Ich habe noch niemals an das Heirathen gedacht — ich bin noch viel zu jung, um daran zu denken, und das Leben, das ich führe, erlaubt mir noch nicht Frau und Kinder zu haben. Und Victorie denkt ebensowenig daran als ich. Sie hat sich sehr jung verheirathet; ihr Mann ist gestorben und hat ihr eine kleine Tochter hinterlassen, der sie alle Sorgfalt angedeihen läßt, die aber doch eine Last für sie ist. Jetzt muß sie arbeiten, um zu leben, und sie wird es thun, denn sie besaß schon früher eine Putzhandlung und arbeitet sehr gut. Welches Interesse könnte sie also haben, einen armen Teufel wie mich zu heirathen, der nichts besitzt als seinen Säbel, seinen wenig einträglichen Rang und der um keinen Preis Deine Behaglichkeit noch mehr beeinträchtigen würde, als es jetzt geschieht — das ist schon zu viel!

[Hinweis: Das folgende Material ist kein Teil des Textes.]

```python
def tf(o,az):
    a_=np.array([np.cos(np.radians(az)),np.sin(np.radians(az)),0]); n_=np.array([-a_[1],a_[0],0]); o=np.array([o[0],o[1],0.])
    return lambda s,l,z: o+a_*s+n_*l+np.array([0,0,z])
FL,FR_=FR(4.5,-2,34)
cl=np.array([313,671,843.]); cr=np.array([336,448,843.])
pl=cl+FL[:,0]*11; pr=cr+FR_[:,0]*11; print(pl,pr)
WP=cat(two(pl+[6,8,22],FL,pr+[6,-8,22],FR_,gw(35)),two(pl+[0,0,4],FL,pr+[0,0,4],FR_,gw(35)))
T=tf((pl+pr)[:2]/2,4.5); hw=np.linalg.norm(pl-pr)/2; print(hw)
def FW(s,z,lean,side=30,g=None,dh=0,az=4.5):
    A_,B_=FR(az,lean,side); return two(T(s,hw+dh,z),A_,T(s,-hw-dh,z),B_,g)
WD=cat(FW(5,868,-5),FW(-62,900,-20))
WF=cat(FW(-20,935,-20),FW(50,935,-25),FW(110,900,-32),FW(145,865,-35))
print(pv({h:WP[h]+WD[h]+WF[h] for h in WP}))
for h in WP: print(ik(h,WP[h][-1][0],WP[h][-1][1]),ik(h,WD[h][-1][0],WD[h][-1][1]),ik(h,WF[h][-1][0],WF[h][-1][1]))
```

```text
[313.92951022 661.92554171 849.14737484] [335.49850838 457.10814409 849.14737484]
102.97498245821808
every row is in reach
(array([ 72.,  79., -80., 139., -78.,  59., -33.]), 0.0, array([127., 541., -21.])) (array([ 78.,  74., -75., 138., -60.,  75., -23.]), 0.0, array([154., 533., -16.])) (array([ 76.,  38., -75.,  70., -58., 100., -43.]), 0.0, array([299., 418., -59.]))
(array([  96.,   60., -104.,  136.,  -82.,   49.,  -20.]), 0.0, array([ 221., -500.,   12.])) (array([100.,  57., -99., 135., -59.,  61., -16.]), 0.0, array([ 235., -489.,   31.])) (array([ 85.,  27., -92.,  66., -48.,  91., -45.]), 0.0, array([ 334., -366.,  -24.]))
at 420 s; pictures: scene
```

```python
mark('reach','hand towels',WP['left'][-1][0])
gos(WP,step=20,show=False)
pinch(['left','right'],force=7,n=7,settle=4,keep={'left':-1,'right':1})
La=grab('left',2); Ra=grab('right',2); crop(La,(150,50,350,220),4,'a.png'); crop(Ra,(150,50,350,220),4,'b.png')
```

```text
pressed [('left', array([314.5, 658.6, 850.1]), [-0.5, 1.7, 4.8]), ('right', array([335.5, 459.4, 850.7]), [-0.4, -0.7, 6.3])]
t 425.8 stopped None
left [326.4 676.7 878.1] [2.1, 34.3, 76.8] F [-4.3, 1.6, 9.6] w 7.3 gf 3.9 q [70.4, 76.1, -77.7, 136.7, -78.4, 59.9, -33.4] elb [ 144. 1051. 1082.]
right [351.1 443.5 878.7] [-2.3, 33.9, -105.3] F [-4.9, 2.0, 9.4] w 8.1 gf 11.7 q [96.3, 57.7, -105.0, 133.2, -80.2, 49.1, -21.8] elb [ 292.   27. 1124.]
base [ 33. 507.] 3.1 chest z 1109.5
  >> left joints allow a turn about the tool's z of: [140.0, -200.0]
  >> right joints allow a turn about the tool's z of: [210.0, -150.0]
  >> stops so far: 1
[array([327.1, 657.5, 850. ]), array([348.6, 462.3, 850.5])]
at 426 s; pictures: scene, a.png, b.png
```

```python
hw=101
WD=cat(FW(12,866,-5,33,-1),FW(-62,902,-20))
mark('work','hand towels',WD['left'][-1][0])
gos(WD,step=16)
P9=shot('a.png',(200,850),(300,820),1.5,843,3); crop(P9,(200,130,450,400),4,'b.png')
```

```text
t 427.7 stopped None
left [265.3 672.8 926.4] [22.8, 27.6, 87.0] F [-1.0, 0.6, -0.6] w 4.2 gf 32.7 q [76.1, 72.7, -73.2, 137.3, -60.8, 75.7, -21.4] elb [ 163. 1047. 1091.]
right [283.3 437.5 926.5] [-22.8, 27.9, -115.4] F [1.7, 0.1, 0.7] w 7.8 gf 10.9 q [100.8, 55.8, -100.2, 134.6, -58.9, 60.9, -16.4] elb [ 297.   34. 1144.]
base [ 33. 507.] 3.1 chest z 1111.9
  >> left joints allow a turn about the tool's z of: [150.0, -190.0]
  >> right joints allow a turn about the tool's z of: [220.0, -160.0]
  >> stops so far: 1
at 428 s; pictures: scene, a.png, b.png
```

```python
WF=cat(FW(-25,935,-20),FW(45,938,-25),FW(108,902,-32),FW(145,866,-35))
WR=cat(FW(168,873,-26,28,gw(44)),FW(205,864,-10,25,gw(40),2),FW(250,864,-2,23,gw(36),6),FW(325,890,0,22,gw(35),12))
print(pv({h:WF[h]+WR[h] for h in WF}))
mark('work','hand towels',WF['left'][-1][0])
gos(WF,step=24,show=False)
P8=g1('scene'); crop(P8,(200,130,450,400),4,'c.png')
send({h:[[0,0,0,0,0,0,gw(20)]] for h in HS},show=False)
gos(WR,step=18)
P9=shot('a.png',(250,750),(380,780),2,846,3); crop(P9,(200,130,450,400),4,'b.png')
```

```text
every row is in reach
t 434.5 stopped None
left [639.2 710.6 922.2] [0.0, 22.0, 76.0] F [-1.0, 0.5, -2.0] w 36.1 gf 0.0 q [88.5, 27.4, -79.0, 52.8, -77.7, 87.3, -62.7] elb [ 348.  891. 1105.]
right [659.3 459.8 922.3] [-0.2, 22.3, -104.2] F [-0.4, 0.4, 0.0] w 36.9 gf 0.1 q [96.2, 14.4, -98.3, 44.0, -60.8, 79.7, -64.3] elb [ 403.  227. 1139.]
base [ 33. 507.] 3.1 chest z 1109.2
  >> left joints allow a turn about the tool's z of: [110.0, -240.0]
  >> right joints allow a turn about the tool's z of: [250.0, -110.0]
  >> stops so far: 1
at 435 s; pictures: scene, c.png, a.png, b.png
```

„Du siehst also wohl, daß alle Ahnungen des weisen Deschartres keinen Sinn haben und daß seine Freundschaft ebensowenig zart als klug ist, wenn es ihm gefällt, Dir solche Befürchtungen in den Kopf zu setzen. Seine Aufgabe würde sein, Dich zu trösten und zu beruhigen, statt dessen thut er Dir weh. Er gleicht ganz dem Bären in der Fabel, der eine Fliege auf dem Gesichte seines Freundes todtschlagen wollte und diesem dabei den Kopf mit einem Pflastersteine zerschmetterte. Sage ihm das von mir, und daß er sein Benehmen ändern möchte, wenn wir gute Freunde bleiben sollen. Auf andere Weise würde das nicht gut möglich sein. Ich kann ihm verzeihen, wenn er sich abgeschmackt gegen mich beträgt, aber nicht, wenn er Dir Schmerzen bereitet und Dir den Glauben zu nehmen sucht, daß meine Liebe zu Dir jede Prüfung besteht.

„Und dann, liebe Mutter, kennst Du mich denn nicht? Weißt Du nicht, daß, selbst wenn ich den Plan gehabt hätte, mich zu verheirathen, selbst wenn ich es sehr gewünscht hätte (was indessen nicht der Fall ist), Dein Kummer und Deine Thränen genügt haben würden, mich davon abzuhalten? Könnte ich denn jemals etwas thun, das Deinem Willen und Deinen Wünschen entgegenliefe? Denke doch, daß dies unmöglich ist und schlafe ruhig.

„August und seine Frau wollen mich noch zwei oder drei Tage hier behalten. Man kann wirklich nicht liebenswürdiger sein, als sie. Das sind keine leeren Redensarten, sondern wirkliche Herzlichkeit und Freundschaft. Sie sind sehr glücklich — sie lieben sich und kennen weder Ehrgeiz noch Planmacherei, aber auch nicht den Ruhm! Und wenn man von diesem Weine getrunken hat, kann man sich nicht wieder an klares Wasser gewöhnen.

„Adieu, meine gute Mutter, ich sehne mich wieder zu Dir zu kommen und Dich zu trösten — aber laß mich nur noch zwei oder drei Tage die ernsten Vorträge und weisen Rathschläge meines achtungswürdigen Neffen anhören. Ich bin ein sanftmüthiger Onkel, der sich belehren läßt — habe zärtlichere Predigten nöthig als die Deschartres' und fühle, daß die Luft von Nohant und La Châtre mir jetzt nicht zusagen würde. — Ich umarme Dich von ganzer Seele und liebe Dich mehr, als Du glaubst.